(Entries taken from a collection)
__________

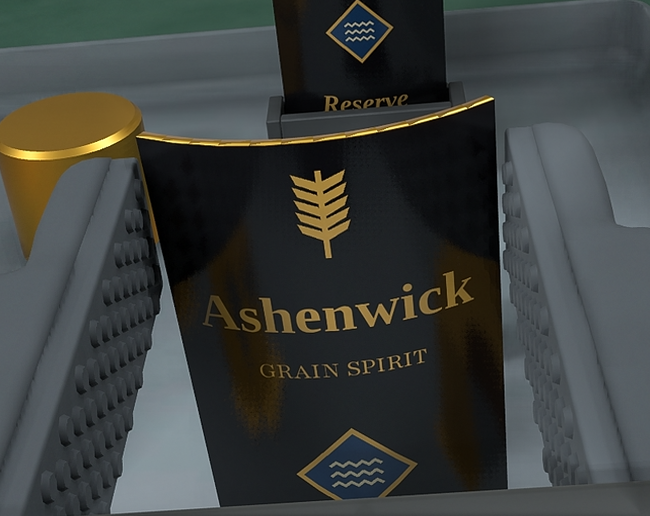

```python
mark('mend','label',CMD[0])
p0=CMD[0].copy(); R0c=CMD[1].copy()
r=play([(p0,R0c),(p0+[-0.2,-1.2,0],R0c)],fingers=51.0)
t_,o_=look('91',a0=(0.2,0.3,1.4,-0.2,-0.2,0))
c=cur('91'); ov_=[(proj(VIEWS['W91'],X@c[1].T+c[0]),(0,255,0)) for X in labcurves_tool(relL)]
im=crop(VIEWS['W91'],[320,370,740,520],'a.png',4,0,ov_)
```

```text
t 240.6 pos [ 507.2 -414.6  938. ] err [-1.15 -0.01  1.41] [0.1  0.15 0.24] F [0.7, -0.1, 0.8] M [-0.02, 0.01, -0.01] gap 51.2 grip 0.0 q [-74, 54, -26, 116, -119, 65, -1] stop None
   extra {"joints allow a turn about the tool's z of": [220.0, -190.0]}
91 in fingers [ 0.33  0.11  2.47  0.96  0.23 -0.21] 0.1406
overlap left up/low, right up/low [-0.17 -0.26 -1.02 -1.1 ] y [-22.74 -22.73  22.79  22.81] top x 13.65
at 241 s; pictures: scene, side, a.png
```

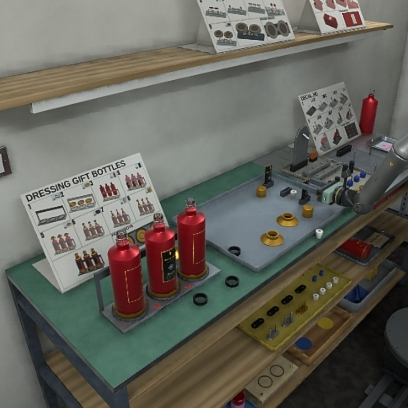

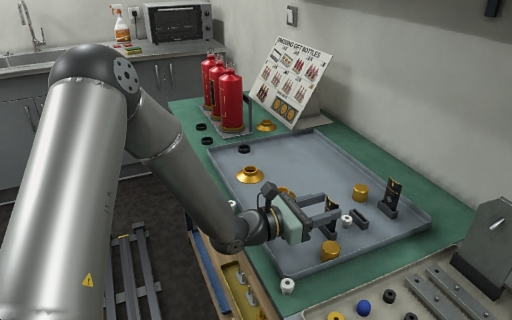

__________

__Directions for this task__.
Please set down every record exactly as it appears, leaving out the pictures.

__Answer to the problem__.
```python
mark('mend','label',CMD[0])
p0=CMD[0].copy(); R0c=CMD[1].copy()
r=play([(p0,R0c),(p0+[-0.2,-1.2,0],R0c)],fingers=51.0)
t_,o_=look('91',a0=(0.2,0.3,1.4,-0.2,-0.2,0))
c=cur('91'); ov_=[(proj(VIEWS['W91'],X@c[1].T+c[0]),(0,255,0)) for X in labcurves_tool(relL)]
im=crop(VIEWS['W91'],[320,370,740,520],'a.png',4,0,ov_)
```

```text
t 240.6 pos [ 507.2 -414.6  938. ] err [-1.15 -0.01  1.41] [0.1  0.15 0.24] F [0.7, -0.1, 0.8] M [-0.02, 0.01, -0.01] gap 51.2 grip 0.0 q [-74, 54, -26, 116, -119, 65, -1] stop None
   extra {"joints allow a turn about the tool's z of": [220.0, -190.0]}
91 in fingers [ 0.33  0.11  2.47  0.96  0.23 -0.21] 0.1406
overlap left up/low, right up/low [-0.17 -0.26 -1.02 -1.1 ] y [-22.74 -22.73  22.79  22.81] top x 13.65
at 241 s; pictures: scene, side, a.png
```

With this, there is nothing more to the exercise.